第3科目【労働関係】

労災保険法

仕事・通勤のケガや病気を補償するしくみ

1業務災害と通勤災害

用語内容
業務災害業務上の負傷・疾病・障害・死亡。業務遂行性+業務起因性が必要
通勤災害住居と就業場所の合理的な経路・方法での移動中の災害。

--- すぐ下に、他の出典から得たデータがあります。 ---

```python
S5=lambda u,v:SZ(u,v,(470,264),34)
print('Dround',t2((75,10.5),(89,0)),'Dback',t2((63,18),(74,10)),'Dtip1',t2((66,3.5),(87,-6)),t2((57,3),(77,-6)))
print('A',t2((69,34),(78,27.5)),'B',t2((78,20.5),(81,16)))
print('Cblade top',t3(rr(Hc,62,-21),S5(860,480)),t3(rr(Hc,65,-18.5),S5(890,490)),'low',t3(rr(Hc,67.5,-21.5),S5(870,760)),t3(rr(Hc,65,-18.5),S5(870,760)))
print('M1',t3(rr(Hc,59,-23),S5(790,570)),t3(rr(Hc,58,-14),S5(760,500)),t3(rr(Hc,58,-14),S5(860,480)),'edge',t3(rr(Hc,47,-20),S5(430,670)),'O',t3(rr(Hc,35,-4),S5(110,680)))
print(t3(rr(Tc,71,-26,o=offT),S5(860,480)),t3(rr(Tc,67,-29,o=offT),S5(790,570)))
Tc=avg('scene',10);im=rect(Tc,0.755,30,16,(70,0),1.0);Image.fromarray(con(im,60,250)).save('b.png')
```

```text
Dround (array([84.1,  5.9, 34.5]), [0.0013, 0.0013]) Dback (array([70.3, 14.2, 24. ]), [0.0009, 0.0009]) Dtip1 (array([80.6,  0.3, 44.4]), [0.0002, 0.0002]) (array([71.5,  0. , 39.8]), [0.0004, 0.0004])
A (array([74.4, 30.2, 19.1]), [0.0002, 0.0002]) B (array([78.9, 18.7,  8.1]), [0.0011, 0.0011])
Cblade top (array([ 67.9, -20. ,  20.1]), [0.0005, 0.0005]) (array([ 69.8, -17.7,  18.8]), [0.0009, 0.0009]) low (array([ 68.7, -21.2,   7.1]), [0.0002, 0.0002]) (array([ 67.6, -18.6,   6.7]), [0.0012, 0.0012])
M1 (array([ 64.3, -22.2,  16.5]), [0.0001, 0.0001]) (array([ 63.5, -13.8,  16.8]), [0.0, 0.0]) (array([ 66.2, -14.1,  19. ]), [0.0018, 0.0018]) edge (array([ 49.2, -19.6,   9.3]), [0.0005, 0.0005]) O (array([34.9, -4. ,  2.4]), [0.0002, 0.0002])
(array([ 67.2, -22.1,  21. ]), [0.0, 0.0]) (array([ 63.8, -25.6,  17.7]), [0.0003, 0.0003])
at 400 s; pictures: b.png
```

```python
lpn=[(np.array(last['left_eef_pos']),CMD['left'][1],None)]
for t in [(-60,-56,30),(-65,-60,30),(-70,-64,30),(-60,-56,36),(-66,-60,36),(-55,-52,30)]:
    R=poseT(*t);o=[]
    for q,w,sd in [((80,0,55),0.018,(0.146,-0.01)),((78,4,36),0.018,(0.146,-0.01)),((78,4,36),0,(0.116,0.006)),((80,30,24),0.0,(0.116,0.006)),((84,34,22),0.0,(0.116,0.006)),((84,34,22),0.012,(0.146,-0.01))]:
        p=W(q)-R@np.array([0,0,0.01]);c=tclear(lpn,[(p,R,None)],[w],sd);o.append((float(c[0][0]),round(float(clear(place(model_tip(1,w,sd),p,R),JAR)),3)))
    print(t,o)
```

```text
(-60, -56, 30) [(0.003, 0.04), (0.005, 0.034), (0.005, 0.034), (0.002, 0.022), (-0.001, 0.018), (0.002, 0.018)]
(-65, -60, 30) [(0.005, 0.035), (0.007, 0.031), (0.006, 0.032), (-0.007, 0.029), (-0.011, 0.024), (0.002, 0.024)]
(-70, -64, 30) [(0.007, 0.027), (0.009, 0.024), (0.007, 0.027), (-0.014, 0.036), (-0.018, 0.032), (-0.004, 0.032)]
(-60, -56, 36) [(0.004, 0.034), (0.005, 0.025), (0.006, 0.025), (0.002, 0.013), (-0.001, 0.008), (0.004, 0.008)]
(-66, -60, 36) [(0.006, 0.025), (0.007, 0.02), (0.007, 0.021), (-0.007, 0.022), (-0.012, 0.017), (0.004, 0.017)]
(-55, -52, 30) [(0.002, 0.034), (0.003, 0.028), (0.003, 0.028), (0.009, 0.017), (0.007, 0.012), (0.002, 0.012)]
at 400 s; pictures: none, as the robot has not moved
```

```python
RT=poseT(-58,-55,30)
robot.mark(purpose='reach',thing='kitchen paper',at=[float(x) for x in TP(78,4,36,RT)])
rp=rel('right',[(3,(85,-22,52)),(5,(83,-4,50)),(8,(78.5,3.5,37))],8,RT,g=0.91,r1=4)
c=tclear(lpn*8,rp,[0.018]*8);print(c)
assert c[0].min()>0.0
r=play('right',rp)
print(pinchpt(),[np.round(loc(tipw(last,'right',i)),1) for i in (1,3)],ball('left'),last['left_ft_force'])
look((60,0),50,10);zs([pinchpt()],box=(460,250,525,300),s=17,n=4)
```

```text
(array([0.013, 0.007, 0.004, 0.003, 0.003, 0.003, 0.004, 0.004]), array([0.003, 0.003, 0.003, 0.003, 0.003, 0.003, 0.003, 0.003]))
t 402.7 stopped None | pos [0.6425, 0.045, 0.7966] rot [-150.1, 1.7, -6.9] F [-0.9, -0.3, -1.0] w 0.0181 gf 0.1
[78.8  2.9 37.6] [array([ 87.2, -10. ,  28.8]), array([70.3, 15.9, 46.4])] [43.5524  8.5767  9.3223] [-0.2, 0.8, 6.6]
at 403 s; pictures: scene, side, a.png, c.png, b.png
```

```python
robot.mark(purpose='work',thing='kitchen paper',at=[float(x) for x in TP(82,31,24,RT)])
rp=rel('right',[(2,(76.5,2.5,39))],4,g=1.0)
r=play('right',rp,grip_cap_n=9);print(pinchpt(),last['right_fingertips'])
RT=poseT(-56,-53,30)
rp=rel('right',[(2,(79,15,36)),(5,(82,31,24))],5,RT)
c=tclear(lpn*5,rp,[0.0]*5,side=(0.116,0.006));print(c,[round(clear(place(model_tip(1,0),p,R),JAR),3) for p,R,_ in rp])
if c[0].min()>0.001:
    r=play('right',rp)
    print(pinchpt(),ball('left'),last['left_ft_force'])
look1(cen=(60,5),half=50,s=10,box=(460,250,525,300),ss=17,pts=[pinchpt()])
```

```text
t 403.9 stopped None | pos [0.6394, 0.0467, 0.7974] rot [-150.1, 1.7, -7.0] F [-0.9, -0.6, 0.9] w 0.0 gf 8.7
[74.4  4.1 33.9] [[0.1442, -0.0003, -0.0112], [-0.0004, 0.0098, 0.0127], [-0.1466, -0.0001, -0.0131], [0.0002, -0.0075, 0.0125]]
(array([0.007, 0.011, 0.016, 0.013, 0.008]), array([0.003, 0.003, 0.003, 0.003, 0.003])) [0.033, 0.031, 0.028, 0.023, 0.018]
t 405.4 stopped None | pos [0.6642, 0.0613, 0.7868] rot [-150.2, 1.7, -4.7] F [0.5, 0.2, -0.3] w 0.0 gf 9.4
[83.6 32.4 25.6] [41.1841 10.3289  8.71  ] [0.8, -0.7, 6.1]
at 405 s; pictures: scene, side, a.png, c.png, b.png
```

逸脱・中断があると原則対象外
保険料全額事業主負担(労働者の負担なし)
適用労働者を1人でも使用する事業に原則適用
📌
頻出:業務災害の給付名には「補償」が付く(療養補償給付など)、通勤災害には付かない(療養給付)。この字の有無のひっかけに注意。

2主な保険給付

給付内容
療養(補償)給付治療費。原則 現物給付(自己負担なし)
休業(補償)給付休業4日目から。給付基礎日額の60%(+特別支給金20%)。待期3日
障害(補償)給付障害が残ったとき。年金または一時金
遺族(補償)給付死亡したとき。遺族年金・一時金
葬祭料/葬祭給付葬祭を行う者へ
⚠️ 休業給付は待期3日(労災は通算)+4日目から60%。健康保険の傷病手当金(待期3日連続・2/3)と混同しやすいので横断整理を。

特別加入とその他の給付

用語内容
特別加入本来は対象外の中小事業主・一人親方等が任意で加入できる制度
二次健康診断等給付定期健診で異常所見があった場合の、脳・心臓疾患予防のための給付
介護(補償)給付障害により介護を要するときの給付
第三者行為災害交通事故など第三者の行為による災害。求償・控除の調整がある
📌
労働者でない事業主・一人親方も「特別加入」で労災の対象になり得る点が頻出。二次健康診断等給付も押さえる。

3理解度チェック

Q1. 労災保険の保険料を負担するのは?
Q2. 休業(補償)給付の支給率は?
Q3. 業務災害の給付の名称の特徴は?
Q4. 中小事業主や一人親方が任意で労災に加入できる制度は?
Q5. 通勤災害の給付の名称は?

4じっくり理解

かみ砕くと?

労災保険は「仕事・通勤が原因のケガや病気を、会社の保険料だけで補償する」制度。だから労働者の保険料負担はゼロ。

具体例で見る(休業補償)

業務中のケガで働けなくなったら、まず待期3日(この間は会社が補償)。4日目から給付基礎日額の60%+特別支給金20%が出て、合わせて実質8割がカバーされるイメージ。

📌
覚え方/ひっかけ:業務災害の給付名には「補償」が付く(療養補償給付)。通勤災害には付かない(療養給付)。字の有無で見分けるのが鉄則。
⚠️ つまずき:労災は「全額事業主負担」、雇用保険は「労使で負担」。同じ“労働保険”でも負担者が違う。「労災も折半」と思い込むのが定番ミス。

5まとめ

3行でおさらい

① 業務災害=遂行性+起因性。通勤災害は逸脱・中断に注意。保険料は全額事業主。

② 休業給付は待期3日+4日目から60%(+特別支給金20%)。

③ 業務災害は「補償」付き、通勤災害は付かない。